Wednesday, February 10, 2010

Keeping the City Going

Oakland, like many cities, is broke.  The outgo is bigger than the income, and what do we do about it, especially when we have contracts with the city workers' unions that guarantee high salaries, benefits, and pensions?

Well, now we have an example of what we might do about it.  Colorado Springs, it seems, has the same problem Oakland does, only smaller - a $28 million shortfall in its budget. Oakland's deficit is $100 million, but then, we're a bigger town.  Colorado Springs citizens resoundingly voted down a proposed tax increase to cover the deficit, so Colorado Springs is - shutting down.  According to a recent article in the National Post, the city is:
  • Turning off every 3rd streetlight.
  • Cancelling bus service at night and on weekends.
  • Stopping park maintenance, draining municipal pools, closing city recreation centers and museums.  (Not that you could swim in Colorado Springs right now anyway, but you get the picture.)  These facilities will have to find private support to stay open.  They're asking citizens to bring lawn mowers and mow the grass in public areas.
  • Removing trash bins from local parks.  Haul your picnic garbage back home, slobs.
  • Offering police helicopters for sale on the Internet (from the Denver Post).
  • Laying off firefighters, beat cops, the vice squad, the burglary investigators.
  • Stopping payment for street paving, relying on a regional authority.
You know, I always thought that you lived in a city because you liked the amenities - the paved streets, the parks, the rec centers, the museums.  And because you liked the public safety - the street lights, the police and fire protection.  If a city isn't going to provide any services, why should you live there??  What do you get?  The residents of Colorado Springs are still paying property taxes, you bet your bippy.  In fact, while the city is doing all this, it's also spending millions to keep the U.S. Olympic Committee's headquarters in Colorado Springs, which is not sitting well with some residents.  At least Oakland isn't doing that - no, wait, Ron Dellums just started angling to keep the A's, that's our equivalent of the Olympic Committee HQ.
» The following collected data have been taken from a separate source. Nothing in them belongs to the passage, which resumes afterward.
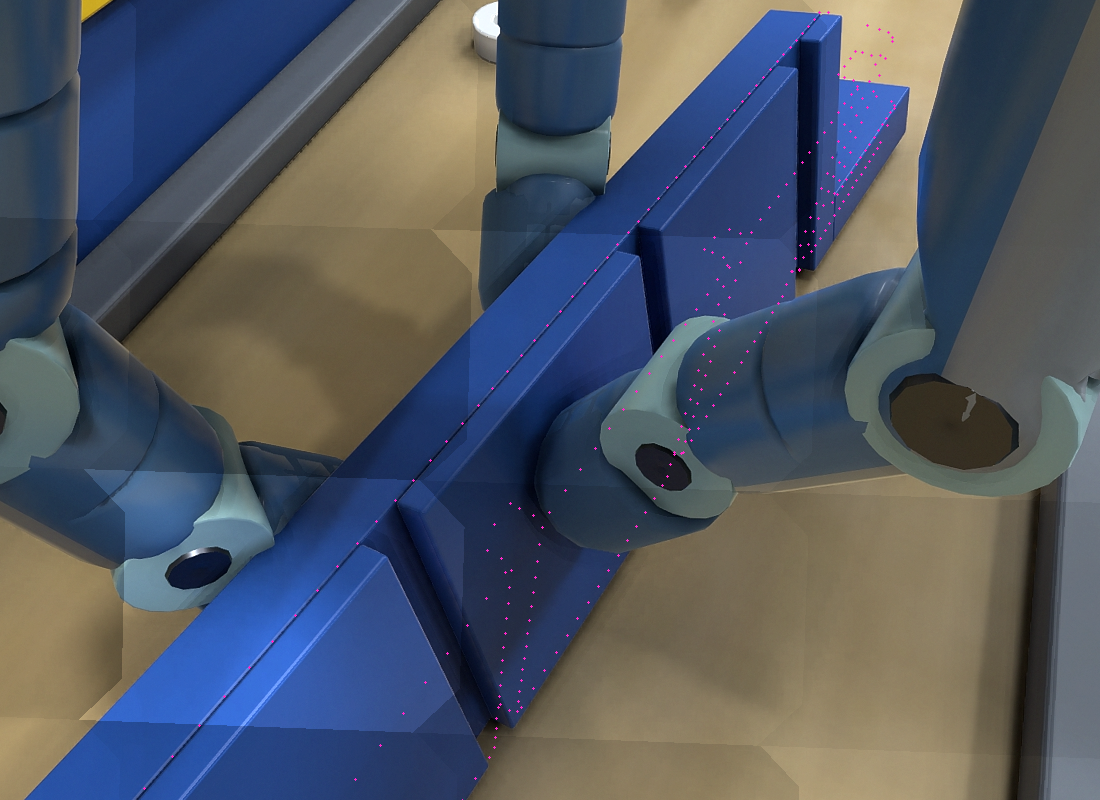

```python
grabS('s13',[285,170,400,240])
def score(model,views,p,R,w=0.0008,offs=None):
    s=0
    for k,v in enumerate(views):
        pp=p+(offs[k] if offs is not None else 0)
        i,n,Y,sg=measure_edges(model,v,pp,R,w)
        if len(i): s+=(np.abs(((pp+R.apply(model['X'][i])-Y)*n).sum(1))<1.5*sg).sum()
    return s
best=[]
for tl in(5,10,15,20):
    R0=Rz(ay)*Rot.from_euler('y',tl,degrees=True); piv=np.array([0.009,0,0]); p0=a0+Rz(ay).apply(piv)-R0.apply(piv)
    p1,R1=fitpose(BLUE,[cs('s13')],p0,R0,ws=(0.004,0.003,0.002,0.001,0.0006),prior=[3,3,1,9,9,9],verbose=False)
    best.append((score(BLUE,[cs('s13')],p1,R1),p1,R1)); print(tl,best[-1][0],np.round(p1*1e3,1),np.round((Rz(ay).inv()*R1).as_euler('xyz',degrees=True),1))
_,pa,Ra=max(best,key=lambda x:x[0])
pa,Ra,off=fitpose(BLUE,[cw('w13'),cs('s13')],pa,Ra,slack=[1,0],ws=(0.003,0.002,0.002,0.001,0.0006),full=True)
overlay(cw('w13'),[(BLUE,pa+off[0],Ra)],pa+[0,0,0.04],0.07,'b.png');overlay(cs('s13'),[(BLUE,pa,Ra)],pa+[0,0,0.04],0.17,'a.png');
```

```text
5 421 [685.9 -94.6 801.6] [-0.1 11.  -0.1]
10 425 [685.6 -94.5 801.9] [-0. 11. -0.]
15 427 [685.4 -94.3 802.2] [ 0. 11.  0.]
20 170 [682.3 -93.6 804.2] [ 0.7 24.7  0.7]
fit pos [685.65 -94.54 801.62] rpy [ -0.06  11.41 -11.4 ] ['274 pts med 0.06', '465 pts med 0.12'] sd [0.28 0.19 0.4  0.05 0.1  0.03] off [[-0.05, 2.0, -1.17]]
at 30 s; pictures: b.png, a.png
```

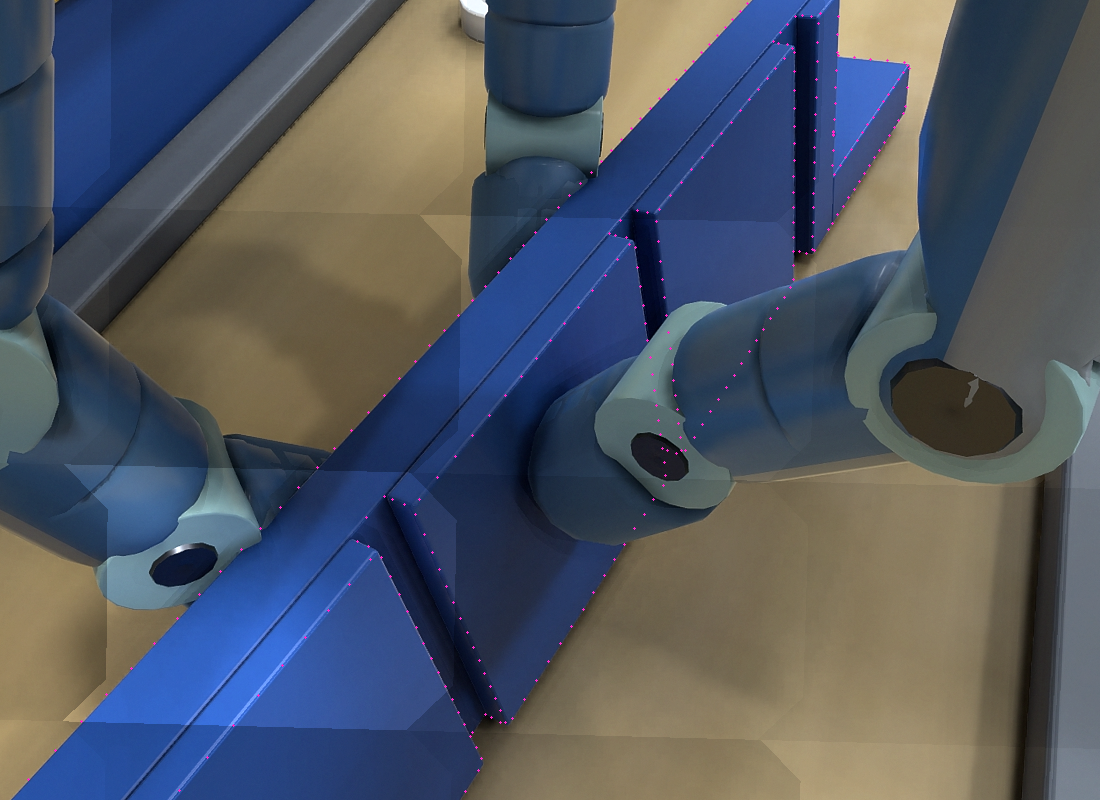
I don't know what the answer is here.  Cities, like a lot of people, have developed the habit of spending the money they think they ought to have, instead of the money they have, which is almost always a smaller amount.  Somehow we have to break that habit, and go back to more frugal practices; but nobody wants to hear that they can't have all the perks they're used to.  Come to think of it, Oakland is now doing some of what Colorado Springs is - cutting park maintenance, for example.  And OPD is already understaffed.

If you live in Oakland, there's a city budget meeting next Tuesday, Feb. 16.  You have an interest in this.  If you're interested in some possible solutions from other citizens, take a look at the letter Make Oakland Better Now! sent to Jane Brunner as city council president - you'll find it here.  We have to solve this.  I just don't know how.

13 comments:

  1. I'm not sure that shutting off every third streetlight is such a bad idea. It would be better if the remaining streetlights were fitted with reflector hoods to direct the light where it is needed, rather than into the sky or into the eyes of drivers. You probably wouldn''t even notice the missing streetlights.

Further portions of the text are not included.